Hi ya'll I know I haven't wrote much, but this is my first msgs from my BB Curve! I can write a lot more on my phone now, meaning I don't have to wait till I come home to write my thoughts, which I probably forget! Lol.

Anyway see you often, see you soon!
Sent via BlackBerry from T-Mobile

Thursday, July 17, 2008

IDK

i'm so damn lost you...you know the type of lost where don't recognize nothing around you including yourself? and its dark...so,so dark here. whatever this place is it host is loneliness himself.

I lost my job,my drive and passion...i lost my job the same week me and my wifey had our first fight and the same week i got another eviction notice.
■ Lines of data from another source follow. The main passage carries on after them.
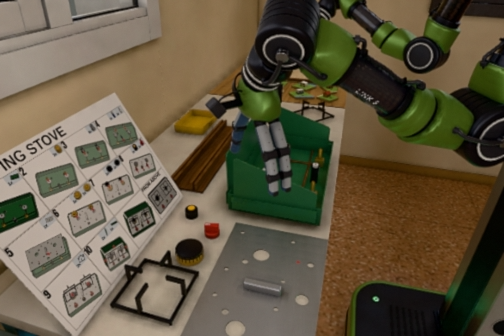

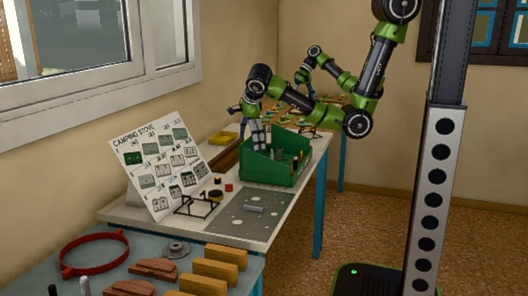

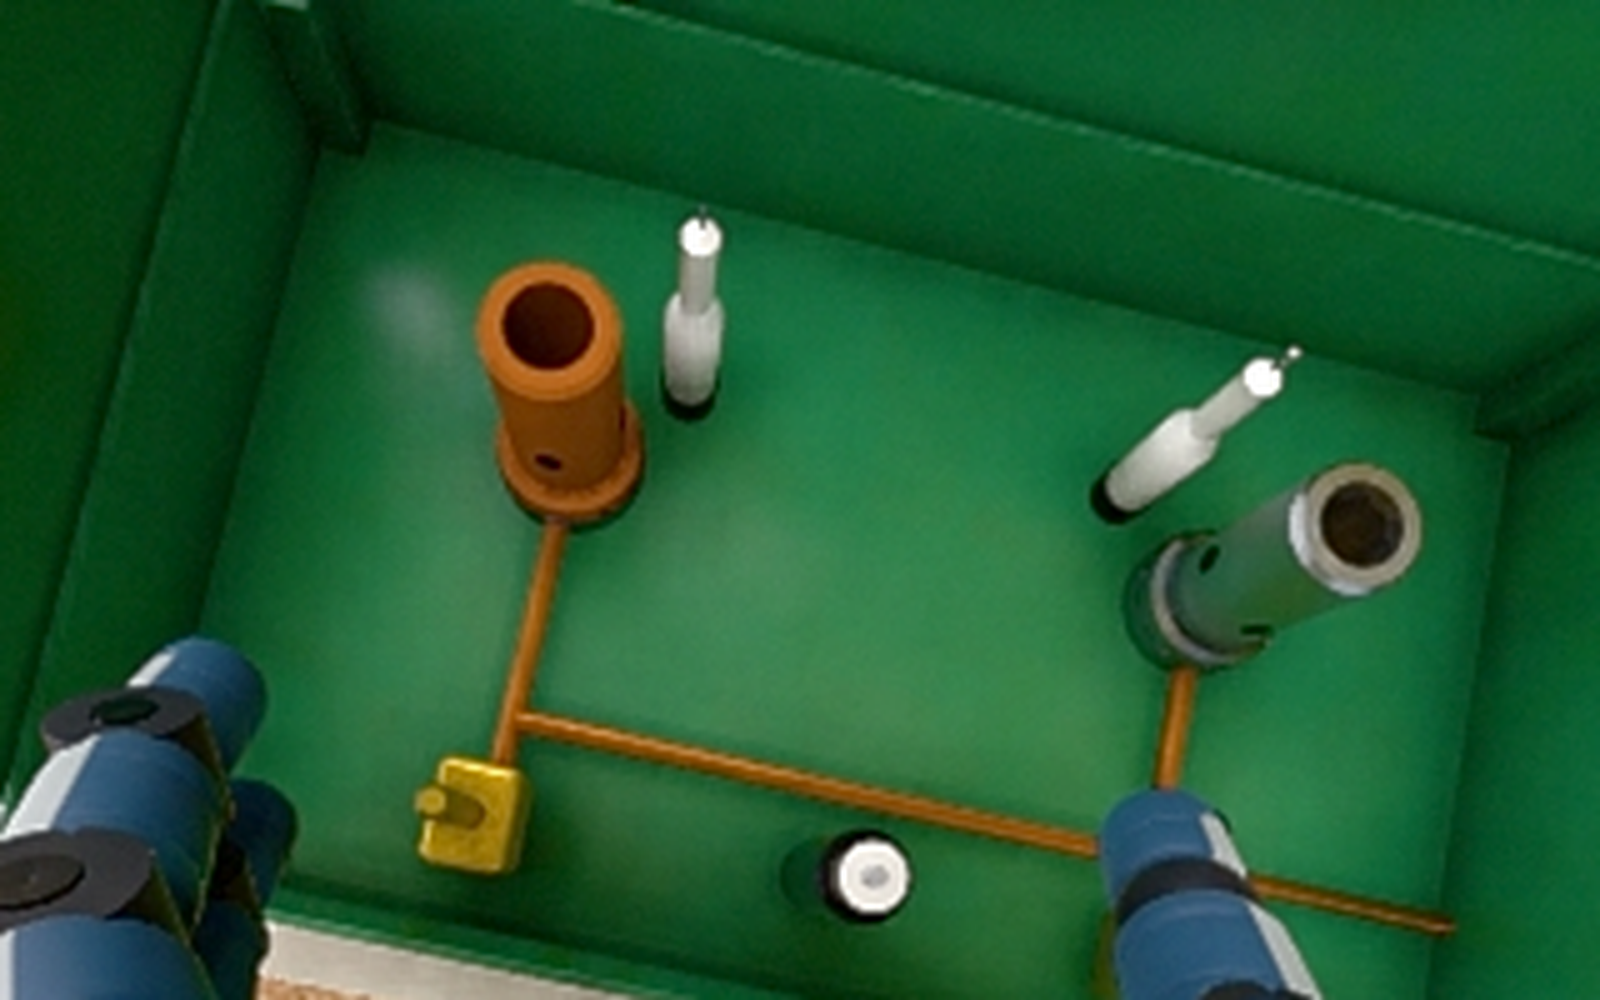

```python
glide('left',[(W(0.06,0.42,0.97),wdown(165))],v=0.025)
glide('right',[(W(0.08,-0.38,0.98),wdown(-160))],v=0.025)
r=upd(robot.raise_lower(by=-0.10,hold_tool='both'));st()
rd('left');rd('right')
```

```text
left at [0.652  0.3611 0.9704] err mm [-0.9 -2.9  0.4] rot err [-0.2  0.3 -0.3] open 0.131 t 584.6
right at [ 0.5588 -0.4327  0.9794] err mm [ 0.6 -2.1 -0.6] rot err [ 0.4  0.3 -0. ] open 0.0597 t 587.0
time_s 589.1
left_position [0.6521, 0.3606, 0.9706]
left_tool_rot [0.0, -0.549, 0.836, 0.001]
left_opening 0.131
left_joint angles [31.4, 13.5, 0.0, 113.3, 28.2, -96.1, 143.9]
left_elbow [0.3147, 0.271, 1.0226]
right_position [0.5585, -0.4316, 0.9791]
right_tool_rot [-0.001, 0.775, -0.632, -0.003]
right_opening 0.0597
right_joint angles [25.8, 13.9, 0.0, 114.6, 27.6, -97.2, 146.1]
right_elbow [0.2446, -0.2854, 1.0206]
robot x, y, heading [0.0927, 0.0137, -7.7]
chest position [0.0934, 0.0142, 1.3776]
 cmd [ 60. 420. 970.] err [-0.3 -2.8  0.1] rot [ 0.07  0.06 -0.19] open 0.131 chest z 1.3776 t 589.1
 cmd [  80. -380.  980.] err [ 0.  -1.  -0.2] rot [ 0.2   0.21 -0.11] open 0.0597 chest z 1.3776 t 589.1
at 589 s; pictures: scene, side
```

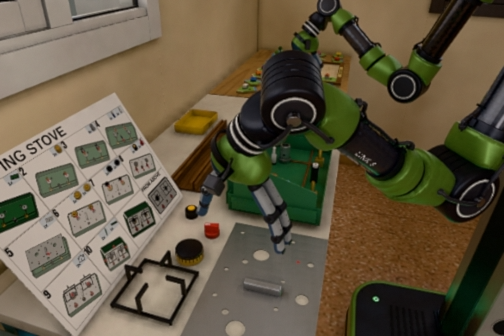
and the sad part about this i saw it all coming...to the detail and yet i'm still very much confused. my life has turned in to a tragic accident that you watch almost in slow motion on the side of the road. how did i get so deep and lost in this place?

i don't know ya'll this is a tuff one....

you know i haven't cried yet? weird i know but not one tear...i almost wish i would cry to let it all wash away...instead its the extreme weight that is sitting on my heart...no deeper than that my soul.

i don't know...that is all i keep telling myself , i don't know *DEEP SIGH*


oh my blackberry curve is here...a 250.00 phone with a 20.00 package X 2, b/c Alud got one two...no job, eviction notice and 540.00 phones...wow

Friday, July 11, 2008

I Think I Can...I Think I Can, CHOO CHOO!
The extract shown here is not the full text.